Идиотская кража бумаг из сейфа только все обострила.

Саша убедилась, что кто-то из них знает все и таким сложным способом пытается ее прикрыть. Только вот кто?

Вадим или Степан?

Степан или Вадим?

О существовании тетрадки Саша не знала, однако подозревала, что рано или поздно непременно всплывет что-нибудь в этом духе, тогда ей не отвертеться.

Она и не отвертелась. Приведение приговора в исполнение откладывалось на неопределенный срок, только и всего.

Лучше бы не откладывалось. Лучше бы привели — и дело с концом.

Ей так хорошо жилось все последнее время, что она почти поверила, что это навсегда, что прошлое наконец-то отпустило ее и больше не будет мучительных и тревожных снов-воспоминаний, отчаянных и безуспешных попыток начать все сначала.

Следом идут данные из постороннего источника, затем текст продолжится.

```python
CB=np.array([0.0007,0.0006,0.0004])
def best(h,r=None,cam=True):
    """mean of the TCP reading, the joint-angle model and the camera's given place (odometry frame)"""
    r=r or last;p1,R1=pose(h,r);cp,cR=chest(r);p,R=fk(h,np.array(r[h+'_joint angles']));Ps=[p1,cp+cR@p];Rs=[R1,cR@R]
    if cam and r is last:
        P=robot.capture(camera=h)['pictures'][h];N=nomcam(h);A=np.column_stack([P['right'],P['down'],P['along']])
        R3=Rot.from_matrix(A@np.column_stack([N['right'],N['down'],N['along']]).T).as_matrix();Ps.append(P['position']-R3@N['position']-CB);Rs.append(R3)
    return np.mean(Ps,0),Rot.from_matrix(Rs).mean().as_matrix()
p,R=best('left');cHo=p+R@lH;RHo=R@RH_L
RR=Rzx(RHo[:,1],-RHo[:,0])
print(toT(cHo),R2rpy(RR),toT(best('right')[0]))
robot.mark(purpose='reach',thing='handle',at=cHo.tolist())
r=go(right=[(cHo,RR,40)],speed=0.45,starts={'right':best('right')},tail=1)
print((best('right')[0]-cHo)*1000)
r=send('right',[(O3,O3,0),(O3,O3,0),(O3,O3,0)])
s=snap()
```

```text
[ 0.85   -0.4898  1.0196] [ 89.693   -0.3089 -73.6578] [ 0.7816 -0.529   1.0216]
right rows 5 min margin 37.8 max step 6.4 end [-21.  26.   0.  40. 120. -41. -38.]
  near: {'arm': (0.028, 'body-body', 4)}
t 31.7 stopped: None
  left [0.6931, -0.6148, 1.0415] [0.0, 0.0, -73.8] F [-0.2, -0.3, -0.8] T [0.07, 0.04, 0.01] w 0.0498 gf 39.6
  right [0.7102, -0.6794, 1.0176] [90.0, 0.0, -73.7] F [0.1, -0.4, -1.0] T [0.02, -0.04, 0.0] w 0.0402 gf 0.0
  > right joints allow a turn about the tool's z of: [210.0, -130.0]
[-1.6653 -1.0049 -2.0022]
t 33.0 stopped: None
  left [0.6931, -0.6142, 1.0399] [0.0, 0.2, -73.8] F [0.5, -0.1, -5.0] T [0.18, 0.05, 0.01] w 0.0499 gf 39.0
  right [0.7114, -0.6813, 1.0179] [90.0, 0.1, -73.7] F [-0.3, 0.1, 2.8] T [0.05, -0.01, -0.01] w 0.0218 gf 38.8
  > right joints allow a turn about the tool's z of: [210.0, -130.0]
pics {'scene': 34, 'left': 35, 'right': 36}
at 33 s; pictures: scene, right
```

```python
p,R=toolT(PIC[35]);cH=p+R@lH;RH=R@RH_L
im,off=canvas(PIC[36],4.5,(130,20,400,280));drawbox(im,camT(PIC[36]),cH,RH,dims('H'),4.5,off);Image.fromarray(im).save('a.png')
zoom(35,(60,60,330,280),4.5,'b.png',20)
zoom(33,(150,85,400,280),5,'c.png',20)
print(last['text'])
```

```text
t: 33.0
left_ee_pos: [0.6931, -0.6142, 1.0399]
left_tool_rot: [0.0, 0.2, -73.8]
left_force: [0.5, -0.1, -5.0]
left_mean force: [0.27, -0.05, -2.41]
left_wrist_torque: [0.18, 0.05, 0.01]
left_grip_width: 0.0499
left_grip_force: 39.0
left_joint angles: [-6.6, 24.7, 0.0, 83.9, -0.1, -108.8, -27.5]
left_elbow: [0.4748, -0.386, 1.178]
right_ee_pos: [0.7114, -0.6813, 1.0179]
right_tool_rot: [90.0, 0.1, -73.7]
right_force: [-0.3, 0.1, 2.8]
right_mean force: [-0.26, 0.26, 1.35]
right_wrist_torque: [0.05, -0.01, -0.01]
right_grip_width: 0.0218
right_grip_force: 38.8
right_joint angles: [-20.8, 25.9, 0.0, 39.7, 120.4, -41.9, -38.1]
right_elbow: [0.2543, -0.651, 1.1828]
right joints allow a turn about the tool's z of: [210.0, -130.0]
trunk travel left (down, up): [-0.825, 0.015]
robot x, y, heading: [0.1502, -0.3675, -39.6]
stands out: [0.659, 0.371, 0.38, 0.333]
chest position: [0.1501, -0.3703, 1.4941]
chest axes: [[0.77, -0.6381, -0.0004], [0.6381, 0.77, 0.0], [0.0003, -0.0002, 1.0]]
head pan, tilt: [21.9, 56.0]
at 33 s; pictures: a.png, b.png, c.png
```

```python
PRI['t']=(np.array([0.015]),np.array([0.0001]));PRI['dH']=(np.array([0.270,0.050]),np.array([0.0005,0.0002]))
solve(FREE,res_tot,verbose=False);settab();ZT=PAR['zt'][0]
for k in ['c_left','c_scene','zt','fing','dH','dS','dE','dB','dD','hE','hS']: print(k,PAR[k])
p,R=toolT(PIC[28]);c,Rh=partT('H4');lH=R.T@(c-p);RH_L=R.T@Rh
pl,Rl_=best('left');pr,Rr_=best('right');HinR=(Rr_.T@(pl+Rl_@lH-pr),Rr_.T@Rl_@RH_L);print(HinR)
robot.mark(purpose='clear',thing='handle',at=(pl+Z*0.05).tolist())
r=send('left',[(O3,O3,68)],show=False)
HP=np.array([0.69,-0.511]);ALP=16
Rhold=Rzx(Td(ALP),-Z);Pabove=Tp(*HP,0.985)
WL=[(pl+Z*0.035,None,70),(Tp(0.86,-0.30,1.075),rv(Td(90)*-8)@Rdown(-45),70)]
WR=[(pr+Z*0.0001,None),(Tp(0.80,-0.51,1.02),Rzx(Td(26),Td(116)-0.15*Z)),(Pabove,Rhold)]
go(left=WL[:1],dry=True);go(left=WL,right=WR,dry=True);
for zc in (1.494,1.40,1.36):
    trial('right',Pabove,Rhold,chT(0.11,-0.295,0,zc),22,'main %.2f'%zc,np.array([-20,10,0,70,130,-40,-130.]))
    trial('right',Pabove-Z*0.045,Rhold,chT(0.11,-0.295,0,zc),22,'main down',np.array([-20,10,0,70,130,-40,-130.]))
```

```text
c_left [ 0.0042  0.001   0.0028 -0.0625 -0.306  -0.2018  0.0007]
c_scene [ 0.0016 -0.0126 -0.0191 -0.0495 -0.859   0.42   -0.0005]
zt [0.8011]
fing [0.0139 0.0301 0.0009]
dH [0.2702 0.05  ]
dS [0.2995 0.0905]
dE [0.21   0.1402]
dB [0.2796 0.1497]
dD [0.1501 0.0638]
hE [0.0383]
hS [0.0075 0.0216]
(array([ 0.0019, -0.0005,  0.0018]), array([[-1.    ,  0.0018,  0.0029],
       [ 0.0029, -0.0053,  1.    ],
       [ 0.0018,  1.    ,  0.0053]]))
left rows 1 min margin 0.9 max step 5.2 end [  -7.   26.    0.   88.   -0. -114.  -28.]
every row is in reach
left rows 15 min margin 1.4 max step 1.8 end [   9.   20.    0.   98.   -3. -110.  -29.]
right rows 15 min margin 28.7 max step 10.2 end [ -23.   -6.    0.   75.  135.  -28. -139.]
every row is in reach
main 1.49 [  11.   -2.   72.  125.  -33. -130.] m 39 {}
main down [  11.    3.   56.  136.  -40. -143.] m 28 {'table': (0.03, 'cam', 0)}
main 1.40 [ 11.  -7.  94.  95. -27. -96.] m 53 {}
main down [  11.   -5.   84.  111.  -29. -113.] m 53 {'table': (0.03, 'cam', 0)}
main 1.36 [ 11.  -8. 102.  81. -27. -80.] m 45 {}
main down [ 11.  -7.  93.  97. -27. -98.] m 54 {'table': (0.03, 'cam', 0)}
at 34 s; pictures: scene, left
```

Тикали часы, отсчитывая по секунде Сашину жизнь. Из кухни несло какой-то дрянью, то ли вареной рыбой, то ли тухлой капустой — не разобрать. Соседи готовили ужин, перекликались по квартире как в лесу. Хотелось горячего чая, но для этого нужно было встать и выйти на кухню, где в данный момент находился соседский сын, горячий Сашин поклонник, а встреча с ним никак не входила в Сашины планы.

Она редко приезжала домой так рано, как сегодня, обычно засиживалась в офисе дольше самых рьяных уборщиц и почти наравне с программистами, поэтому пылкая любовь соседского сына не слишком ее беспокоила. Кроме того, в ее жизни был Степан. И Вадим.

По крайней мере до последнего времени.

По телевизору шла очередная серия суперфильма «Менты» или что-то в этом духе. Запомнить название не было никакой возможности, потому что герои суперфильма скакали с канала на канал, как блохи, и на каждом канале назывались по-разному.

Размножение клонированием. Вполне во вкусе сегодняшнего дня.

Саша бесцельно переключала программы, потому что клонированные менты были совсем уж невыносимы, хотя в недавней — хорошей — жизни Саша относилась к ним с симпатией.

По второй программе показывали Анатолия Чубайса, который как раз объяснял россиянам, почему в самое ближайшее время в их домах отключат свет. Оказывается, потому, что большинство предприятий задолжало Чубайсу какие-то бешеные деньги. При чем здесь дома россиян, было неясно, хотя Чубайс старательно пытался объяснить или делал вид, что пытался.